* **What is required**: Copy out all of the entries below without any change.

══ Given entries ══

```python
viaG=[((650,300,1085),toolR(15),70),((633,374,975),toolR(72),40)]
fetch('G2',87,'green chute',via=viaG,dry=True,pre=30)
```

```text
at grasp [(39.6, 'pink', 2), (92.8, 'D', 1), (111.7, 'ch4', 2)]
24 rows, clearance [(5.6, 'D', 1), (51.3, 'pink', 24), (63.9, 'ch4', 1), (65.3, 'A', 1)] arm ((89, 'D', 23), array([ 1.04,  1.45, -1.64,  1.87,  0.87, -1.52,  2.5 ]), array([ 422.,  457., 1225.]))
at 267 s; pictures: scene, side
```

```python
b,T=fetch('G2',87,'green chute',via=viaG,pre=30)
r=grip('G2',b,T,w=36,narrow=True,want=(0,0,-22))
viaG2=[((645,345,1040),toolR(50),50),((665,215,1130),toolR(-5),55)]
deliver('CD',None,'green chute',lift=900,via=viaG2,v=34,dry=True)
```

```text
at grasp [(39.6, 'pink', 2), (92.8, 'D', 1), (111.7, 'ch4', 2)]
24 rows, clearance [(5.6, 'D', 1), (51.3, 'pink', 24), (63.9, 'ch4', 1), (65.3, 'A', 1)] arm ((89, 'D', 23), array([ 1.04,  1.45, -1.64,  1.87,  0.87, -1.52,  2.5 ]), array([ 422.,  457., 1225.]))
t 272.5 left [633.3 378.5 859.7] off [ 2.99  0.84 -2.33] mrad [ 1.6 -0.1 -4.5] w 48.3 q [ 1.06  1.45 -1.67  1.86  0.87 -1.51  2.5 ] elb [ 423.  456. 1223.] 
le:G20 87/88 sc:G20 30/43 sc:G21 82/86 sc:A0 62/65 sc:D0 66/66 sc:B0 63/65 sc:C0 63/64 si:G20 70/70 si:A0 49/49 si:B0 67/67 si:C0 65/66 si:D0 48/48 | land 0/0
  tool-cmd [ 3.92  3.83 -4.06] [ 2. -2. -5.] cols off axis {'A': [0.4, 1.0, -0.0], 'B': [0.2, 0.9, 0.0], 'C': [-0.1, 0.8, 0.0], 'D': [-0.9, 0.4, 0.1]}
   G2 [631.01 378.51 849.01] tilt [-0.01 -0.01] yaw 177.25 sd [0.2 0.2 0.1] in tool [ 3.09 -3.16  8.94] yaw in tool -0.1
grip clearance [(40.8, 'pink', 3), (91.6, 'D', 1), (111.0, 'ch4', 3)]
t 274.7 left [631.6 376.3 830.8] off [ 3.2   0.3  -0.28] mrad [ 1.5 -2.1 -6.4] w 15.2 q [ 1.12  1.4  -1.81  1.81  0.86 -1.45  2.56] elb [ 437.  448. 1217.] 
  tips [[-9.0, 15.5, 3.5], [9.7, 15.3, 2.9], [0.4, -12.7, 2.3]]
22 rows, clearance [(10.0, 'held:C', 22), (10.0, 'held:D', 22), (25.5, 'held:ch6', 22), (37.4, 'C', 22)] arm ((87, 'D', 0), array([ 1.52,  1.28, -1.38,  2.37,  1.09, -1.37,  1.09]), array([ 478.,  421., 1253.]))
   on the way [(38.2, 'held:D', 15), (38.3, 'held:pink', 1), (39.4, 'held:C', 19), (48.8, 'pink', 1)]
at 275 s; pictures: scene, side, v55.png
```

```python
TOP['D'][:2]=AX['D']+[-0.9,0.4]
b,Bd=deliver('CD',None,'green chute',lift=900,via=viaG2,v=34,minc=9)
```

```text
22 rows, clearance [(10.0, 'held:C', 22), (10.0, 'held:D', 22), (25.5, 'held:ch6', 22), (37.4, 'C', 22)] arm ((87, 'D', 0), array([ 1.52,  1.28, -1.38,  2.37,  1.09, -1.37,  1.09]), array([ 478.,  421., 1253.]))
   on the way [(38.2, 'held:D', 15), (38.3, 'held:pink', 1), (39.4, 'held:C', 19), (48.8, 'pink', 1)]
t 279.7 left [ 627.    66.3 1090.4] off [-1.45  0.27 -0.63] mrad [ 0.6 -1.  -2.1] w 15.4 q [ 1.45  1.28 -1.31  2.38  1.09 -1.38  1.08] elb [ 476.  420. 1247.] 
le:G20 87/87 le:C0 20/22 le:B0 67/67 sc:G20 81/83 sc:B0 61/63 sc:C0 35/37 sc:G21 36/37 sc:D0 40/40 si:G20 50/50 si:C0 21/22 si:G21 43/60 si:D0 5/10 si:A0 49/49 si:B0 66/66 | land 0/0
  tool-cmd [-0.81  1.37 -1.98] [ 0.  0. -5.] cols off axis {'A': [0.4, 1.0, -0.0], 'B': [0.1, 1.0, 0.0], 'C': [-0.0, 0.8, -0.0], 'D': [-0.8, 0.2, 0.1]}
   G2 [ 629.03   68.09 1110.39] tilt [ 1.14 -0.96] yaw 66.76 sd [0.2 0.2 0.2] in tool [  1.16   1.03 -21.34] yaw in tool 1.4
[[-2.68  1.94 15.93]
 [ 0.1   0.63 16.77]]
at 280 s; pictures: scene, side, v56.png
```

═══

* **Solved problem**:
```python
viaG=[((650,300,1085),toolR(15),70),((633,374,975),toolR(72),40)]
fetch('G2',87,'green chute',via=viaG,dry=True,pre=30)
```

```text
at grasp [(39.6, 'pink', 2), (92.8, 'D', 1), (111.7, 'ch4', 2)]
24 rows, clearance [(5.6, 'D', 1), (51.3, 'pink', 24), (63.9, 'ch4', 1), (65.3, 'A', 1)] arm ((89, 'D', 23), array([ 1.04,  1.45, -1.64,  1.87,  0.87, -1.52,  2.5 ]), array([ 422.,  457., 1225.]))
at 267 s; pictures: scene, side
```

```python
b,T=fetch('G2',87,'green chute',via=viaG,pre=30)
r=grip('G2',b,T,w=36,narrow=True,want=(0,0,-22))
viaG2=[((645,345,1040),toolR(50),50),((665,215,1130),toolR(-5),55)]
deliver('CD',None,'green chute',lift=900,via=viaG2,v=34,dry=True)
```

```text
at grasp [(39.6, 'pink', 2), (92.8, 'D', 1), (111.7, 'ch4', 2)]
24 rows, clearance [(5.6, 'D', 1), (51.3, 'pink', 24), (63.9, 'ch4', 1), (65.3, 'A', 1)] arm ((89, 'D', 23), array([ 1.04,  1.45, -1.64,  1.87,  0.87, -1.52,  2.5 ]), array([ 422.,  457., 1225.]))
t 272.5 left [633.3 378.5 859.7] off [ 2.99  0.84 -2.33] mrad [ 1.6 -0.1 -4.5] w 48.3 q [ 1.06  1.45 -1.67  1.86  0.87 -1.51  2.5 ] elb [ 423.  456. 1223.] 
le:G20 87/88 sc:G20 30/43 sc:G21 82/86 sc:A0 62/65 sc:D0 66/66 sc:B0 63/65 sc:C0 63/64 si:G20 70/70 si:A0 49/49 si:B0 67/67 si:C0 65/66 si:D0 48/48 | land 0/0
  tool-cmd [ 3.92  3.83 -4.06] [ 2. -2. -5.] cols off axis {'A': [0.4, 1.0, -0.0], 'B': [0.2, 0.9, 0.0], 'C': [-0.1, 0.8, 0.0], 'D': [-0.9, 0.4, 0.1]}
   G2 [631.01 378.51 849.01] tilt [-0.01 -0.01] yaw 177.25 sd [0.2 0.2 0.1] in tool [ 3.09 -3.16  8.94] yaw in tool -0.1
grip clearance [(40.8, 'pink', 3), (91.6, 'D', 1), (111.0, 'ch4', 3)]
t 274.7 left [631.6 376.3 830.8] off [ 3.2   0.3  -0.28] mrad [ 1.5 -2.1 -6.4] w 15.2 q [ 1.12  1.4  -1.81  1.81  0.86 -1.45  2.56] elb [ 437.  448. 1217.] 
  tips [[-9.0, 15.5, 3.5], [9.7, 15.3, 2.9], [0.4, -12.7, 2.3]]
22 rows, clearance [(10.0, 'held:C', 22), (10.0, 'held:D', 22), (25.5, 'held:ch6', 22), (37.4, 'C', 22)] arm ((87, 'D', 0), array([ 1.52,  1.28, -1.38,  2.37,  1.09, -1.37,  1.09]), array([ 478.,  421., 1253.]))
   on the way [(38.2, 'held:D', 15), (38.3, 'held:pink', 1), (39.4, 'held:C', 19), (48.8, 'pink', 1)]
at 275 s; pictures: scene, side, v55.png
```

```python
TOP['D'][:2]=AX['D']+[-0.9,0.4]
b,Bd=deliver('CD',None,'green chute',lift=900,via=viaG2,v=34,minc=9)
```

```text
22 rows, clearance [(10.0, 'held:C', 22), (10.0, 'held:D', 22), (25.5, 'held:ch6', 22), (37.4, 'C', 22)] arm ((87, 'D', 0), array([ 1.52,  1.28, -1.38,  2.37,  1.09, -1.37,  1.09]), array([ 478.,  421., 1253.]))
   on the way [(38.2, 'held:D', 15), (38.3, 'held:pink', 1), (39.4, 'held:C', 19), (48.8, 'pink', 1)]
t 279.7 left [ 627.    66.3 1090.4] off [-1.45  0.27 -0.63] mrad [ 0.6 -1.  -2.1] w 15.4 q [ 1.45  1.28 -1.31  2.38  1.09 -1.38  1.08] elb [ 476.  420. 1247.] 
le:G20 87/87 le:C0 20/22 le:B0 67/67 sc:G20 81/83 sc:B0 61/63 sc:C0 35/37 sc:G21 36/37 sc:D0 40/40 si:G20 50/50 si:C0 21/22 si:G21 43/60 si:D0 5/10 si:A0 49/49 si:B0 66/66 | land 0/0
  tool-cmd [-0.81  1.37 -1.98] [ 0.  0. -5.] cols off axis {'A': [0.4, 1.0, -0.0], 'B': [0.1, 1.0, 0.0], 'C': [-0.0, 0.8, -0.0], 'D': [-0.8, 0.2, 0.1]}
   G2 [ 629.03   68.09 1110.39] tilt [ 1.14 -0.96] yaw 66.76 sd [0.2 0.2 0.2] in tool [  1.16   1.03 -21.34] yaw in tool 1.4
[[-2.68  1.94 15.93]
 [ 0.1   0.63 16.77]]
at 280 s; pictures: scene, side, v56.png
```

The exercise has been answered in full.